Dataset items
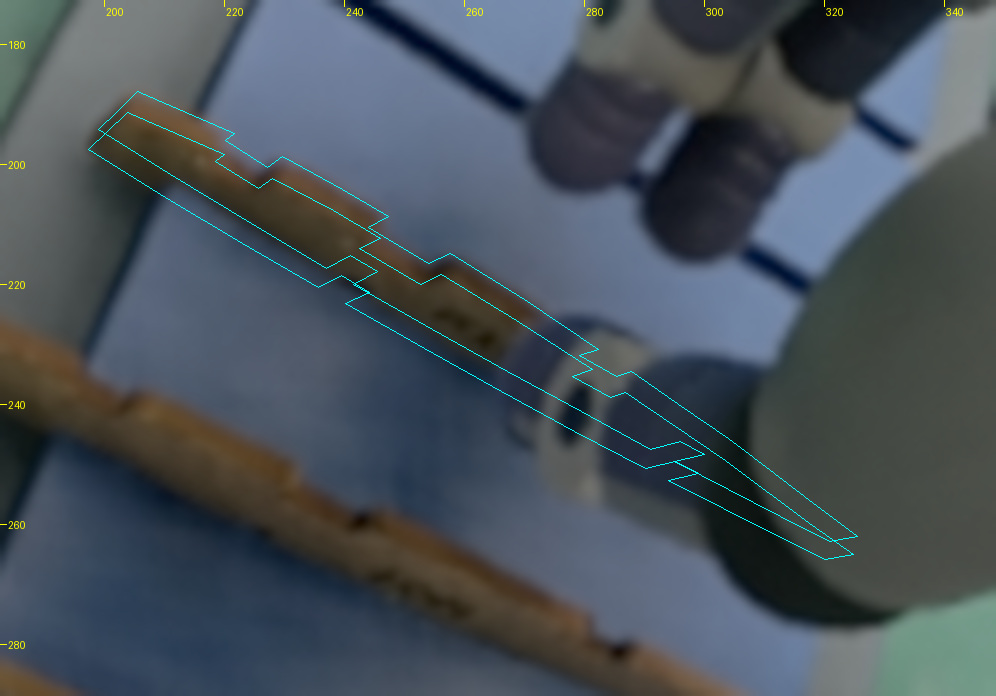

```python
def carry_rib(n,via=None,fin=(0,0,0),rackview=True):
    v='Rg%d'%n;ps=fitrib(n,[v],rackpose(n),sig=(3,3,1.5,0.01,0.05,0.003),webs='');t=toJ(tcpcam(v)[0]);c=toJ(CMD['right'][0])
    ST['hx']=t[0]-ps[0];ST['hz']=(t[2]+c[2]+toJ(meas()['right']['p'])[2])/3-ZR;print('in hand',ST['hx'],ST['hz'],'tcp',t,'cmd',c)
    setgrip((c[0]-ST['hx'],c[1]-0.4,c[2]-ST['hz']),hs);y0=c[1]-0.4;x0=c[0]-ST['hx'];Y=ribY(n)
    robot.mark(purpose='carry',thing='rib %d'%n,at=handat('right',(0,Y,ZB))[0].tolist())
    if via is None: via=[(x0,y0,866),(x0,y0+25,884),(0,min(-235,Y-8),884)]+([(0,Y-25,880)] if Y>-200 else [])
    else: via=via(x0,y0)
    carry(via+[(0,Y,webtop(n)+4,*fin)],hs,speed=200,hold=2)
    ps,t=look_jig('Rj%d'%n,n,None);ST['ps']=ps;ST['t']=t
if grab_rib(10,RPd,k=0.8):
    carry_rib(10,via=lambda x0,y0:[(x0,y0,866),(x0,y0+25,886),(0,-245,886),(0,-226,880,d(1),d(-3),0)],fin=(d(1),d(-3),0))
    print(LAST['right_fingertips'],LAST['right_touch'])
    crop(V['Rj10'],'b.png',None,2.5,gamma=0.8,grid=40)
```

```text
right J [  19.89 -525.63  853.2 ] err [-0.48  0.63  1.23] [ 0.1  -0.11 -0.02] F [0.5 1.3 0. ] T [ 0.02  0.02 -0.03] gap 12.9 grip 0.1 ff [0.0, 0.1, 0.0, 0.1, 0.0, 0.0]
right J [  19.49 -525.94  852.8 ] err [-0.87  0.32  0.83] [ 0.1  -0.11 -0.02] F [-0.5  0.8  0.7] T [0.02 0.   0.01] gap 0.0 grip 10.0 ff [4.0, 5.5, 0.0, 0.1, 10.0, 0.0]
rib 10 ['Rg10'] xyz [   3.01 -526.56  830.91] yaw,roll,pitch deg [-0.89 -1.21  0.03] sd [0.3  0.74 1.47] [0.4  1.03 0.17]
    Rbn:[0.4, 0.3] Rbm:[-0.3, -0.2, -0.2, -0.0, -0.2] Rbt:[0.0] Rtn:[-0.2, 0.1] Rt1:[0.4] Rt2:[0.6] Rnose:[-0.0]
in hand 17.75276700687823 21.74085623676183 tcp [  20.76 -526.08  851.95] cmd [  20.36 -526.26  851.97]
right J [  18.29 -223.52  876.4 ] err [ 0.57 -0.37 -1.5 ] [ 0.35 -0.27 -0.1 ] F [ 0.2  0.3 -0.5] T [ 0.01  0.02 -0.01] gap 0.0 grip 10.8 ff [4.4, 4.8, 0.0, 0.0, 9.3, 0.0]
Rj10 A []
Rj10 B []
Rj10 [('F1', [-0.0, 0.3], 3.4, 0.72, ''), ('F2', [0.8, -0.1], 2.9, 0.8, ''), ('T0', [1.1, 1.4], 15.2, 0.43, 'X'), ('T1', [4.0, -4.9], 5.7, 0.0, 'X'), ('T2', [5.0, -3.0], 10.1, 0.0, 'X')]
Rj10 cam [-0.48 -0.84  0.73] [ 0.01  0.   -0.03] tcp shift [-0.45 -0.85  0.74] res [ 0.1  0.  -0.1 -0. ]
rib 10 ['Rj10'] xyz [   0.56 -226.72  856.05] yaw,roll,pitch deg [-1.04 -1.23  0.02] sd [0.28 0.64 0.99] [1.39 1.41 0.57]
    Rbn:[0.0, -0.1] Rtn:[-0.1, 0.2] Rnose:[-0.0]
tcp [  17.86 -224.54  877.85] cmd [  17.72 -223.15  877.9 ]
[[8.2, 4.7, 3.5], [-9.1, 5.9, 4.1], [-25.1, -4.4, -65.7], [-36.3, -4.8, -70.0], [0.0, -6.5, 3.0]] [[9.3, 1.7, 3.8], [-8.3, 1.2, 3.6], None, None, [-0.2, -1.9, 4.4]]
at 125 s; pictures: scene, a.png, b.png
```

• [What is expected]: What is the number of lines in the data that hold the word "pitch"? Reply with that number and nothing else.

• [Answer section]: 2